5. You mention in the lyrics the profound sense of unfairness that comes with adulthood, a sentiment many can relate to. How important is it for you to address universal themes and emotions in your music, and what do you hope listeners take away from the raw honesty of "27"?
I don't think I ever go into writing a song thinking that I want to address something universal (I think I'd absolutely crumble if I did). But if you're writing emotionally about emotions I think mostly people respond to that. And I think there can be an element of universality in almost any song. Even if it feels profoundly personal, or profoundly mundane, there can generally be an access point for a listener. People will take from it what they need in the moment, even if it's not what the songwriter expected or intended. It's like any kind of communication. You can never know exactly what another person means, but you try and understand, or you understand in your own way through your own experiences.
What I'd hope people get from 27 is the catharsis that comes from acknowledgement. It's like someone saying "look, this thing happened, it's really fucking unfair, and you're allowed to be angry about it". It's not fixing anything, it's not making the past into a teachable moment, and there's no neat resolution. But that acknowledgment's still powerful.
6. The synthesis of 80s synths, overdrive distortion, husky vocals, and tight lyrics in "27" creates a distinct sonic experience.
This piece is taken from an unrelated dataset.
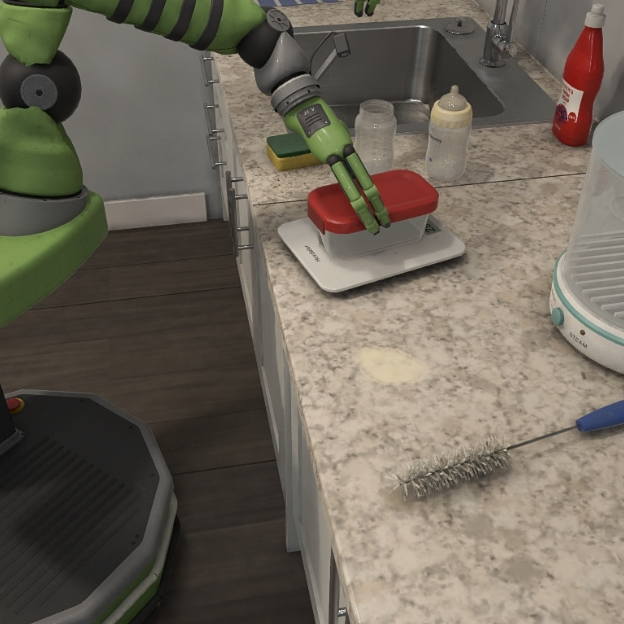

How do you approach blending different elements to craft a sound that aligns with the emotional core of your music? And can we expect this sonic diversity in your upcoming projects?
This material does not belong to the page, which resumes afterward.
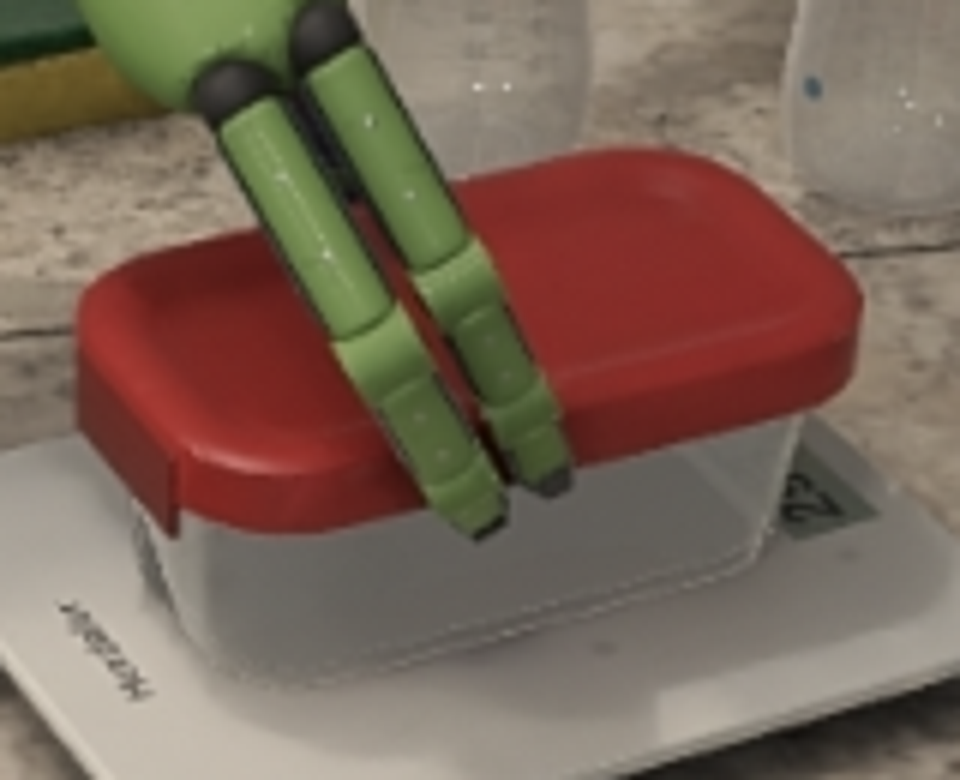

Thanks! Yeah, Sean and I really spent a lot of time thinking about this. We wanted there to be cohesion in the sound of the album as a whole, but also wanted every song to work on its own, and within its own emotional world. That's led to some pretty diverse sonic landscapes.
My first single, 16xo, is really different to 27, for example. It's a slow build, and it sounds much more spacey and loose than 27, which is essentially a really tight indie-pop song. And December, my next single (out 29/12), has a really lo-fi grungey sound that came from us running random samples backwards through a tape machine.
We were careful not to get carried away with a full band sound, too. There's always the temptation to stick drums and bass on everything, especially when you're working with brilliant musicians. But we were really strict with ourselves about being as true as possible to the mood of each song. So there's one track that's just a live take of me playing acoustic guitar and singing and nothing else. It's definitely a challenge to hold back in that way, but I think it can be really impactful.
And what's wild is that, even though the songs are quite different, there's definitely a cohesive sound and feel to the album overall. Some of that's in the songwriting, but a lot's in the mix and the master. I mentioned before about Sean mixing the whole album on desk. (King). But Nick Howells, who mastered the album, did beautiful work with the tracks, and really brought the album together. I can't wait to share it as a complete piece.
Cordelia's next single, 'December', is out 29/12/23.